America on the brink
WHAT a few weeks it has been, banks and financial institutions in the US, and to a lesser degree around the globe, are falling like nine-pins. Suddenly, the whole global financial system looks shaky and crumbling. Nothing seems safe and banks, strangely but understandably, least of all.
The very institutions that are supposed to keep our money safe and make it grow are perversely doing just the opposite. The top global financial institutions, principally from the US, which include banks, investment banks, hedge funds and even boring, conservative insurance companies, have been gambling away depositors' and shareholders' money with reckless abandon.
To think, today, that these institutions are run by some of the smartest people can only sound like a bad joke. This ramifications of this disaster in the US are just too big to fathom.
What is really happening is a chain reaction that started off from assets created by bad mortgage lending of almost $1 trillion; that got bought all over the world, principally in the US, by a whole array of financial institutions because of its attractive yields and supposedly high credit quality.
When these assets became toxic (meaning they lost value) because of falling US housing prices, the market for these tradable assets seized up. The banks, who were the majority holders of these assets, were unable to offload them from their books and were left with the only recourse of marking the prices down on their balance sheet -- causing an immediate hit on their capital -- consequently making them weaker.

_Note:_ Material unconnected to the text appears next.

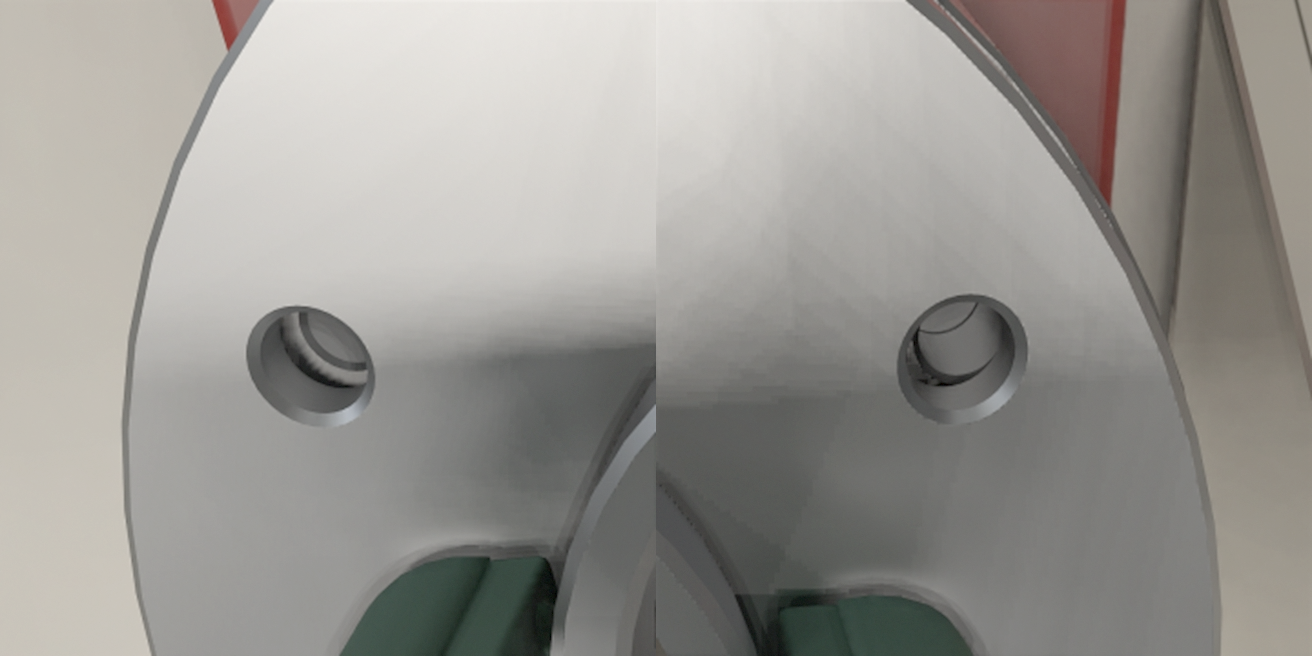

Financial systems all over the world, and the US is no different, function on confidence. Banks and financial institutions trust each other and, therefore, easily lend to each other without much concern -- partly because there is a general understanding that financial institutions function prudently and are policed by the regulators.
But when this confidence, which is nothing but faith in one's peer group, breaks down, banks stop lending to each other. The inter-bank market is the lifeline of the financial system and when this snaps all hell breaks loose, doubts and suspicion take over.

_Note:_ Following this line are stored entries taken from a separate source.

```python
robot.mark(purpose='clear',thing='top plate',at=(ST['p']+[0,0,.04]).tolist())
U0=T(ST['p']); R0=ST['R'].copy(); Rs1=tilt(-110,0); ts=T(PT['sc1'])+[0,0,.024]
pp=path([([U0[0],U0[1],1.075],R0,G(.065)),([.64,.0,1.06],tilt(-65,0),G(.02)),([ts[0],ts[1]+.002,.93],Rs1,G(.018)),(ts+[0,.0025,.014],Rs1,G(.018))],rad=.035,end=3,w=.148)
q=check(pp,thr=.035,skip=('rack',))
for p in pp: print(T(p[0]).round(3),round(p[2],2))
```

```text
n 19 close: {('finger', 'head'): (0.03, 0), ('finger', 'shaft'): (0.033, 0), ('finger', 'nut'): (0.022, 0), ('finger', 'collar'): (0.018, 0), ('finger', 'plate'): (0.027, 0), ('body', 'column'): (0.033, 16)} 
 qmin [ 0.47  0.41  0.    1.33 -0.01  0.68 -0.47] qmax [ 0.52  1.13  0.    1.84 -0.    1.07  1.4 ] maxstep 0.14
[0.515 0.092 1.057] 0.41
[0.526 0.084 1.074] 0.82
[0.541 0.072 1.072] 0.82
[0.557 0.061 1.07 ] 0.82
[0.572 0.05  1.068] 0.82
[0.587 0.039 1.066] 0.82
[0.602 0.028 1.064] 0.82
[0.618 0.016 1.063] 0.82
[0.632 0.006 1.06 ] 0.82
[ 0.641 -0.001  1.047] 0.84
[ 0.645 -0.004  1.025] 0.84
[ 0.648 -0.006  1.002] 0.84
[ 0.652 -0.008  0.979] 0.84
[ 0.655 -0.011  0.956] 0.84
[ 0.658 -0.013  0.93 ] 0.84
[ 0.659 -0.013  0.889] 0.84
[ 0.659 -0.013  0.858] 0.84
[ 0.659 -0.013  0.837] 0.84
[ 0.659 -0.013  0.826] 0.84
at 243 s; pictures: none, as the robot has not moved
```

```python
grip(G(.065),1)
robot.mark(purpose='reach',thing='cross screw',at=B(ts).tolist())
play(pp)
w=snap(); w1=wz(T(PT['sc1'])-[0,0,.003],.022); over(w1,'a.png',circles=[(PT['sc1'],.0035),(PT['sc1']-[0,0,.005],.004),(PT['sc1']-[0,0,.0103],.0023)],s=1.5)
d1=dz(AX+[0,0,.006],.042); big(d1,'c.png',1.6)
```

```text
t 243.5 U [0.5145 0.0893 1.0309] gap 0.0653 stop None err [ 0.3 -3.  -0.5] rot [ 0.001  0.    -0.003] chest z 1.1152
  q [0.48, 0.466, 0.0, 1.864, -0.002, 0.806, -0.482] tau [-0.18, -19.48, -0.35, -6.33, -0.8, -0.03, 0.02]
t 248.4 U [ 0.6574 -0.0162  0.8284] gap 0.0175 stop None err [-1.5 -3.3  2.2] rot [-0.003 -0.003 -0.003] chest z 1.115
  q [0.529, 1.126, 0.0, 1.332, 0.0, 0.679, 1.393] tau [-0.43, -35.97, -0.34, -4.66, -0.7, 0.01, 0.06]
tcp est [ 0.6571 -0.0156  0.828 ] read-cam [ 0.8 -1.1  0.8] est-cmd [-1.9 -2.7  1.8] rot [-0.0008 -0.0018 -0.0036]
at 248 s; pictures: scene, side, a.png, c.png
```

This is precisely what is happening now. The financial system is not sure who holds what in terms of the toxic mortgage assets and are, therefore, suspicious of lending to each other.
This is clogging up the credit market, causing a colossal liquidity crunch. The confusion is exaggerated by the market targeting on financial institutions that they think are weak, causing massive outright and short-selling (which recently has been banned) and forcing sharp falls on their share prices.

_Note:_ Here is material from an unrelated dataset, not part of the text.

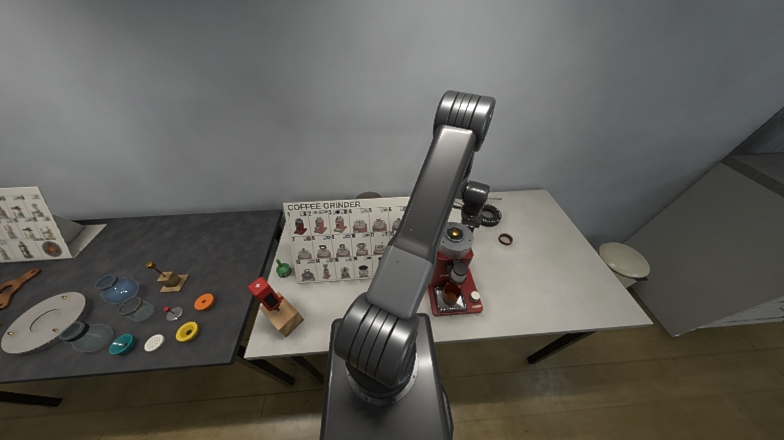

In turn, it is leading to a rush of consumer withdrawal of deposits from banks and investments from the affected financial institutions. This is nothing less than acute panic and, if allowed to carry on and have the market sort it through failures and bankruptcies, it can only lead to a total collapse of the financial system.
Fearing a cataclysmic outcome, the US government has stepped in to save the financial sector from total collapse. The Senate and the House of Representative have approved the $700 billion bailout plan by Treasury Secretary Paulson, after throwing it out on the first vote.
The bailout plan is aimed at buying out, by the government, the toxic assets of the financial institutions. Thereby, in one fell swoop, cleaning up the balance sheet, helping bring back confidence in the market, and allowing the inter-bank market to function normally. This is the theory; whether it will work or not, who knows?
There is more than one problem with this bailout plan, but the most obvious one is how to ascertain the price of the assets sold to the government. Too high a price would be viewed as a bailout of the fat cats in Wall Street, and the Main Street taxpayers are likely to go up in arms for having to foot this bill.
Then again, too low a price may not entice the financial institutions to sell at all, thereby letting the liquidity crisis to persist, which is clogging up the artery of the global financial system. There is also the scepticism that all this may not save the financial system after all.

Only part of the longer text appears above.